特に印象に残った『理想のいれもの』から。
固定観念 くだけてしまえ!
妊娠中のつわり。
あの時間を急に思い出した。確かに苦しく辛い。一体いつまでこれが続くのだろうか、とぐるぐると毎夜毎夜 考えていた。
自分がいなくなっていくような感覚、マタニティブルーだからだろうか。
確かにあった。
共感しながら読んでくと 後半 一気にこの作品のテーマにぶつかった。
勝手に人を決めつけるな!
私の何がわかる!
実は 現在私がよく抱えている思いだったりする。
もちろん この作品の中で それらの答えが見つかるわけでもない。
ただ受け入れるのだ。そして 自分を肯定する。
たったそれだけのことだった。
それを作品の中で自然に書いている。
捉え方は人それぞれ違うかもしれない。
ここまで書いて感想とも呼べないレポートでもなく、ただ私の思いを書いているに過ぎないのだけど すごく今の私の心情とマッチした。

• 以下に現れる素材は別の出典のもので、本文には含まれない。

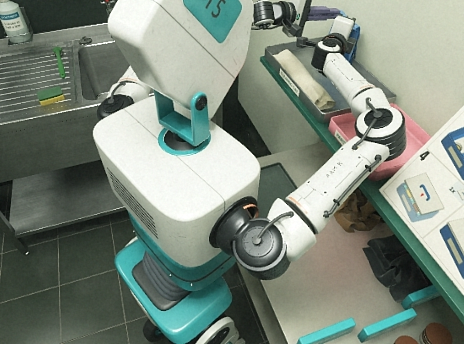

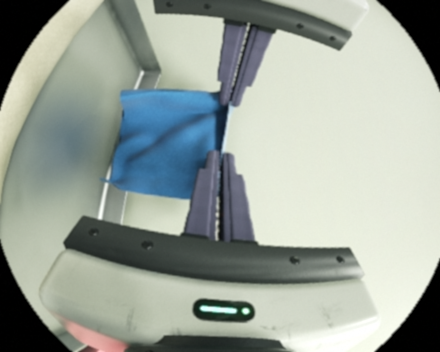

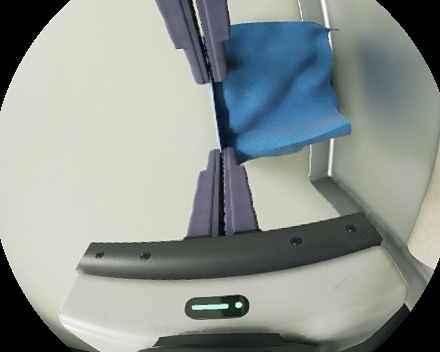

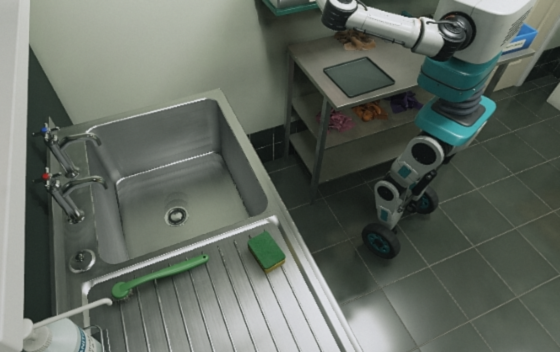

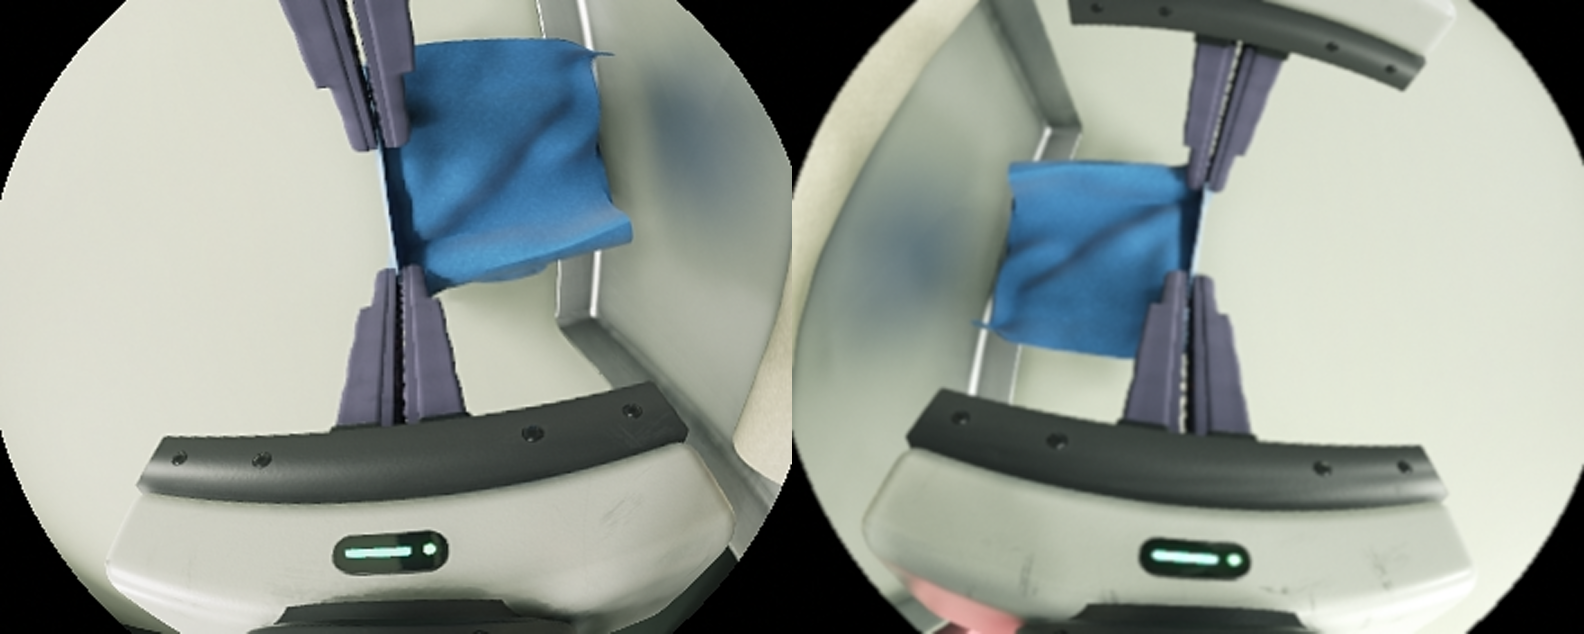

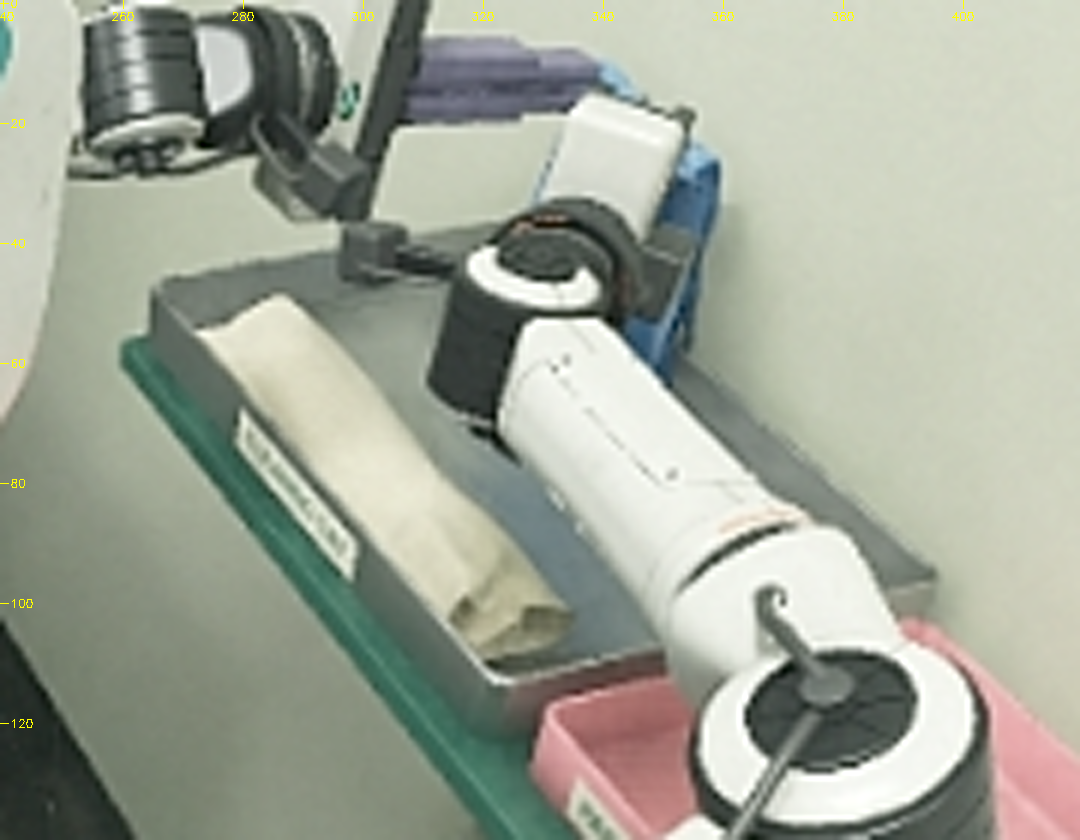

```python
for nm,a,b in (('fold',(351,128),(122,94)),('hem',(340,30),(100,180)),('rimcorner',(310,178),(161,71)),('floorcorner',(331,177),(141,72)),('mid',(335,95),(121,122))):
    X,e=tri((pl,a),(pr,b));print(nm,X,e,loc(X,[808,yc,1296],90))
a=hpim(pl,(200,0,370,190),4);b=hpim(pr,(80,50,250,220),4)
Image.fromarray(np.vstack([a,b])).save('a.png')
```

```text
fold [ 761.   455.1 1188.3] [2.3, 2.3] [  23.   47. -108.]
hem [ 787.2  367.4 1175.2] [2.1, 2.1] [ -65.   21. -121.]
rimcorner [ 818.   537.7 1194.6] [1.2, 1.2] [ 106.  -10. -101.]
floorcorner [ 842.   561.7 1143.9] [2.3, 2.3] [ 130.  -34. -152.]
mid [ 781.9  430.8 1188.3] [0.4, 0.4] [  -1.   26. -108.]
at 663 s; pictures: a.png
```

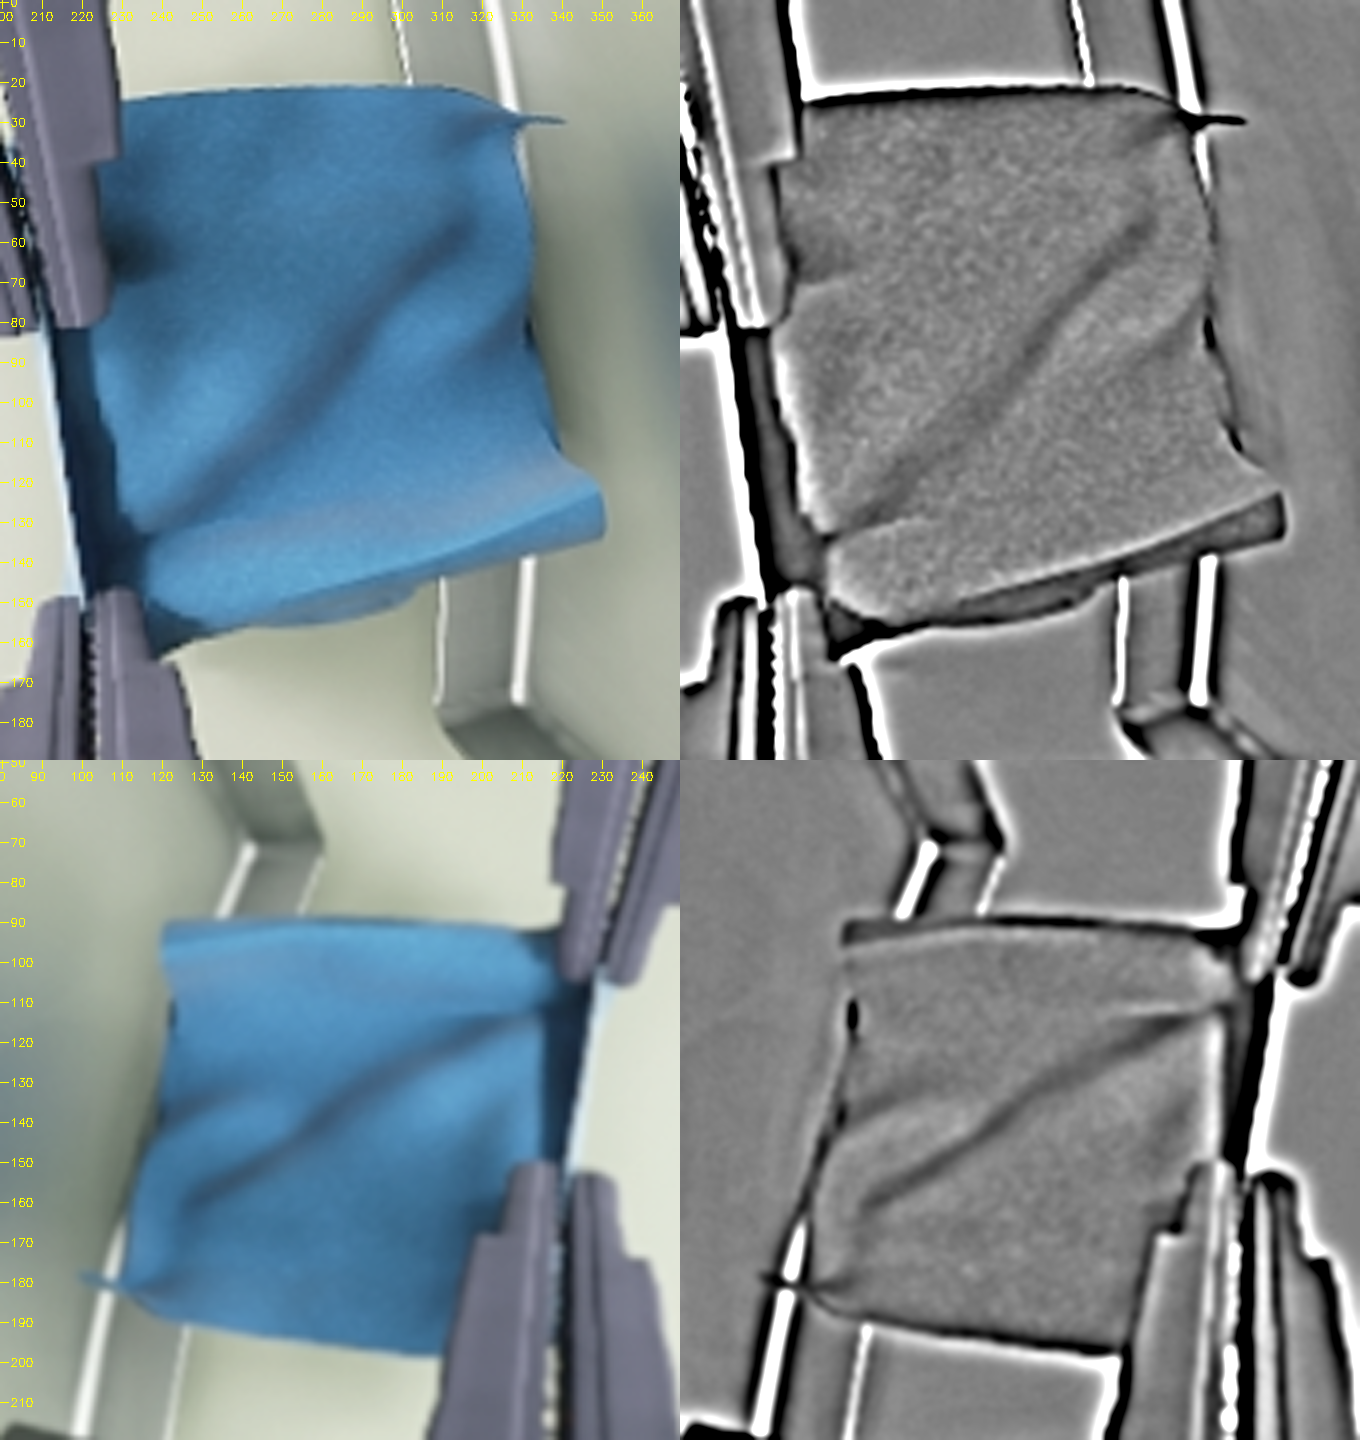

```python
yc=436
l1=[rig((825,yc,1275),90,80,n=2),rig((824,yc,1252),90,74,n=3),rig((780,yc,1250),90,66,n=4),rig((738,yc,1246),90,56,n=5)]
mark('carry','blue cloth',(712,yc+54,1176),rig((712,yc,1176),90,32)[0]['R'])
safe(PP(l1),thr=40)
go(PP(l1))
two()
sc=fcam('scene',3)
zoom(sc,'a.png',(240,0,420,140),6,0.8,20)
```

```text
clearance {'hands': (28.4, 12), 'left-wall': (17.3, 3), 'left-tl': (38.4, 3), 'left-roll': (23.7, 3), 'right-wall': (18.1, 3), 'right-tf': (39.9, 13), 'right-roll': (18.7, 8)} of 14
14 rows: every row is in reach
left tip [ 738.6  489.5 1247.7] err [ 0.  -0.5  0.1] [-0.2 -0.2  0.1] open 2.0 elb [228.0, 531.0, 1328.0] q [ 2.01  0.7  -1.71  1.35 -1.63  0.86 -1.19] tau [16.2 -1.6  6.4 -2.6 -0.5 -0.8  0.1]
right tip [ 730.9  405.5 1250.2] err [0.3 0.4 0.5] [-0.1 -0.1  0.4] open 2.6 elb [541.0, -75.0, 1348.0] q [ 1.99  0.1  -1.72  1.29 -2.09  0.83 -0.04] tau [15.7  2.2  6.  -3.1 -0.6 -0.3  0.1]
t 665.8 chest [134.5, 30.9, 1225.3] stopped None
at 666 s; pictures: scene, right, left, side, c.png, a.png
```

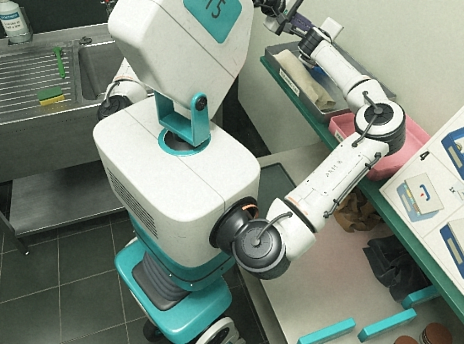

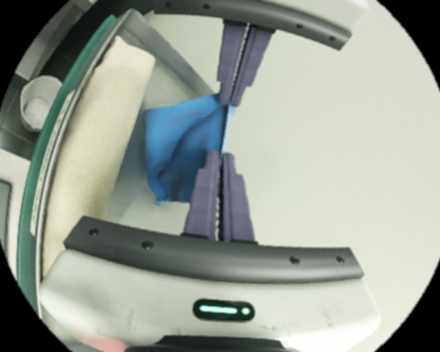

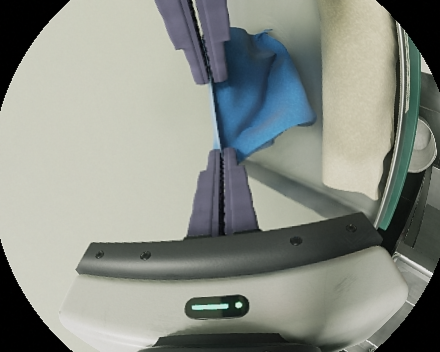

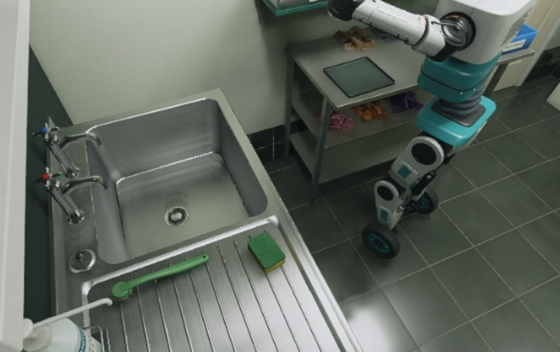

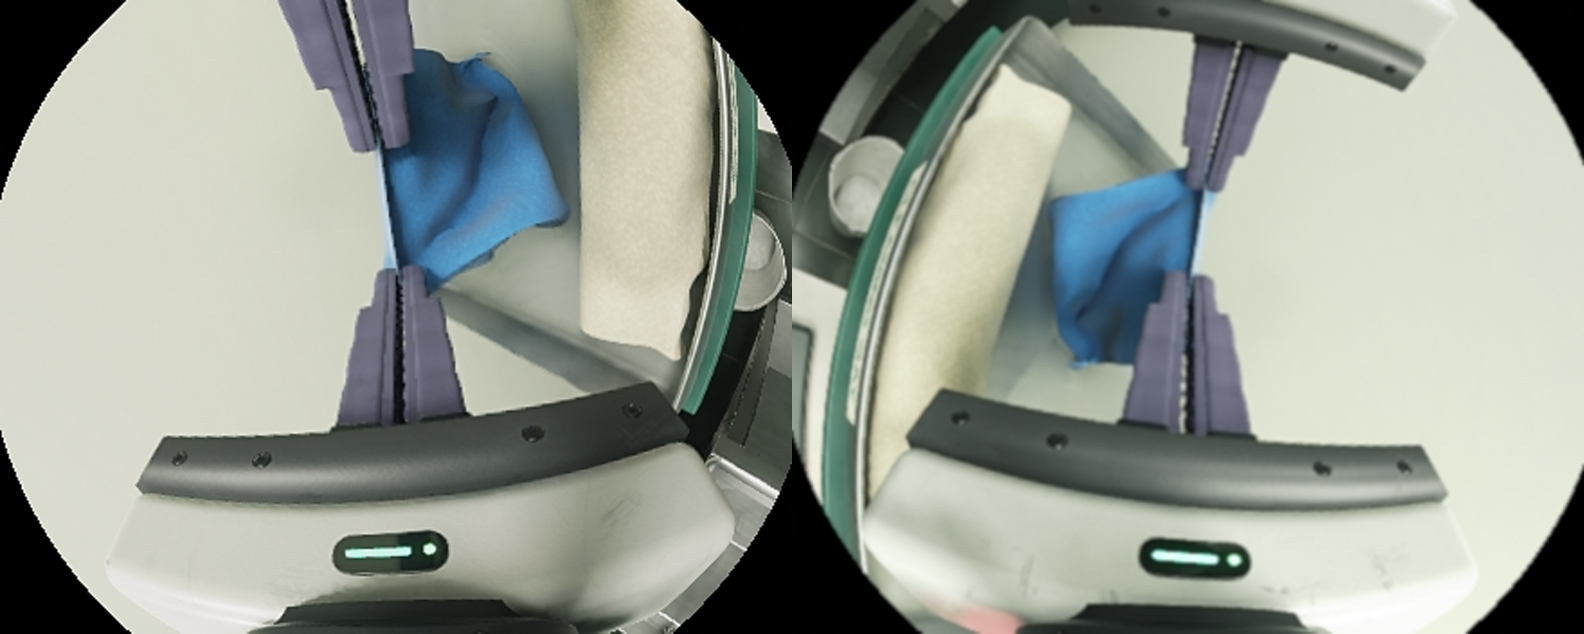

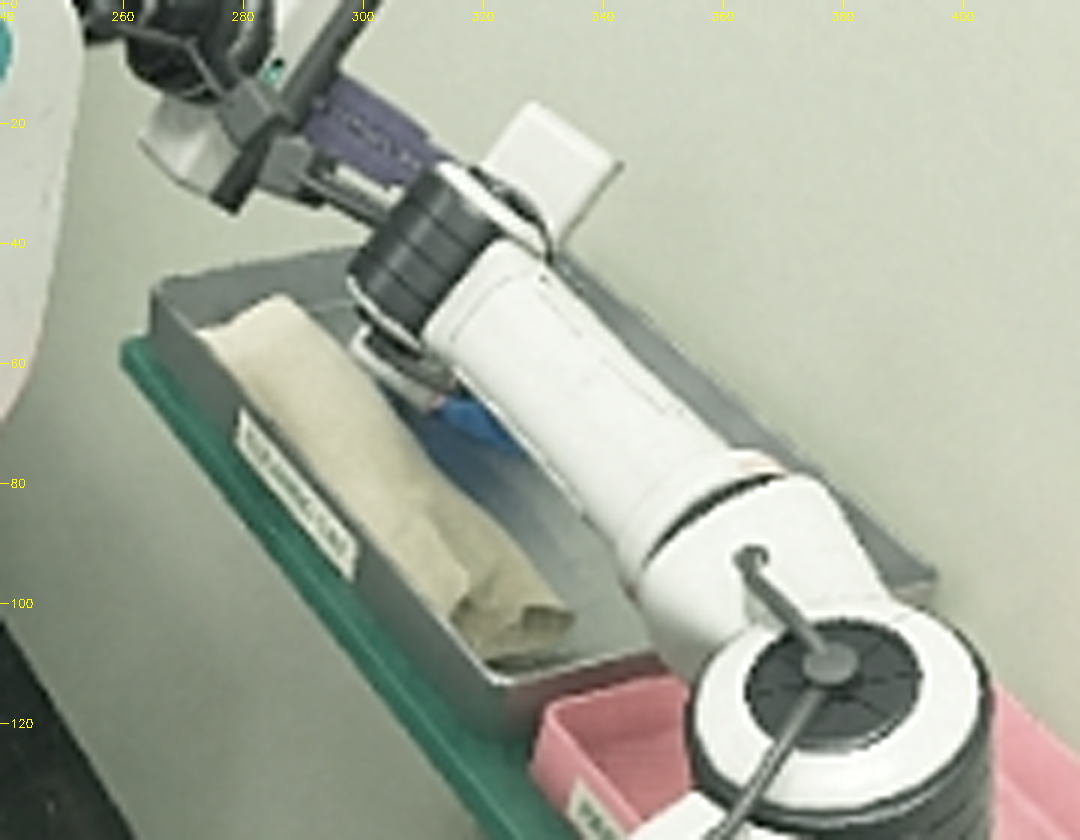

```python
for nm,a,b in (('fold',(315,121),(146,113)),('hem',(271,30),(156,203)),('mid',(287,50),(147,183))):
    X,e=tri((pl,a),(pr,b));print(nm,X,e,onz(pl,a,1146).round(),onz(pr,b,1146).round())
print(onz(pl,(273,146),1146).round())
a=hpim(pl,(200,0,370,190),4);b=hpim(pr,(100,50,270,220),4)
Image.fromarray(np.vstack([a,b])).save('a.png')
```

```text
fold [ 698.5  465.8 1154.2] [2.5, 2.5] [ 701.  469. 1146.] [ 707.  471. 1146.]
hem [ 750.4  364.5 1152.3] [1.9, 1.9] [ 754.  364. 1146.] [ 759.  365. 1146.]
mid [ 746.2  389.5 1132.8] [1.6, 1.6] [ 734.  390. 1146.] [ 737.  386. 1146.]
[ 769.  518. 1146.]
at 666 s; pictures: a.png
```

日常あるあるストーリー短編5話集で、何かにのめり込んで感情移入すると魔法に係ったみたいになるよね!・・・①「理想のいれもの」②「花入りのアンバー」③「君の線、僕の点」④「彼方のアイドル」⑤「キャッチボール」の5話。お気に入りは、①「理想のいれもの」 妊婦が里帰りして、弟のシチュエーションCDの若い男とデート気分をやめられない魔法・・・④「彼方のアイドル」離婚し母子家庭の敦子が中学息子喧嘩し、アイドルコンサートに出かけて感激する・・・この2話でした。・・・楽しめた!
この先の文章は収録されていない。